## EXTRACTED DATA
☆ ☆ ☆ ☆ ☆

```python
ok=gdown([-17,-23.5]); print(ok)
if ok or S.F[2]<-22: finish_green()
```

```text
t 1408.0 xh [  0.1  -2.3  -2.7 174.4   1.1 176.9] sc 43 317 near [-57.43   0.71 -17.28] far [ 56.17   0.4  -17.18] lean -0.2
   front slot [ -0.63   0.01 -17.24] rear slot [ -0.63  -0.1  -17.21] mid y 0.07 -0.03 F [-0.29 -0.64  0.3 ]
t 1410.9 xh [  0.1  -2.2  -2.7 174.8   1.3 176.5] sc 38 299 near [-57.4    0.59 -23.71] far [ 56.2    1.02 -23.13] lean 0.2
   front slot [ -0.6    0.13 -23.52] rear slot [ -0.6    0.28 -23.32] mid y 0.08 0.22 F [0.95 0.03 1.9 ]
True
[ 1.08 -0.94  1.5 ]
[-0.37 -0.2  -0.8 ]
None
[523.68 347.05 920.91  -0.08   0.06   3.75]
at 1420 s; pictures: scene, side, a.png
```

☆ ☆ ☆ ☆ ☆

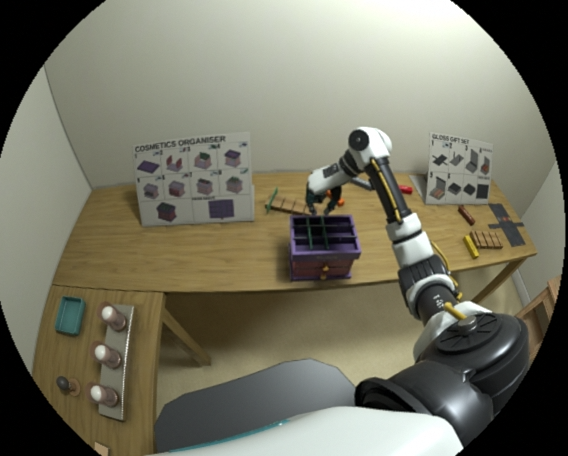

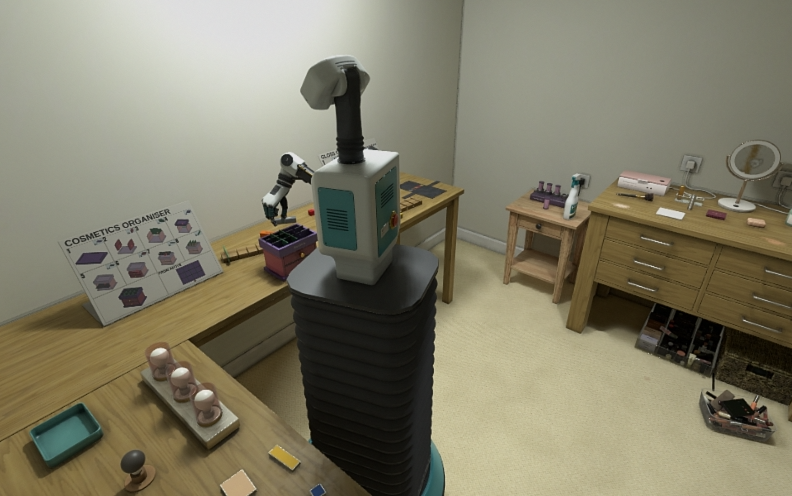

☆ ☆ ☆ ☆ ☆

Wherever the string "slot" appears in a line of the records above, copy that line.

   front slot [ -0.63   0.01 -17.24] rear slot [ -0.63  -0.1  -17.21] mid y 0.07 -0.03 F [-0.29 -0.64  0.3 ]
   front slot [ -0.6    0.13 -23.52] rear slot [ -0.6    0.28 -23.32] mid y 0.08 0.22 F [0.95 0.03 1.9 ]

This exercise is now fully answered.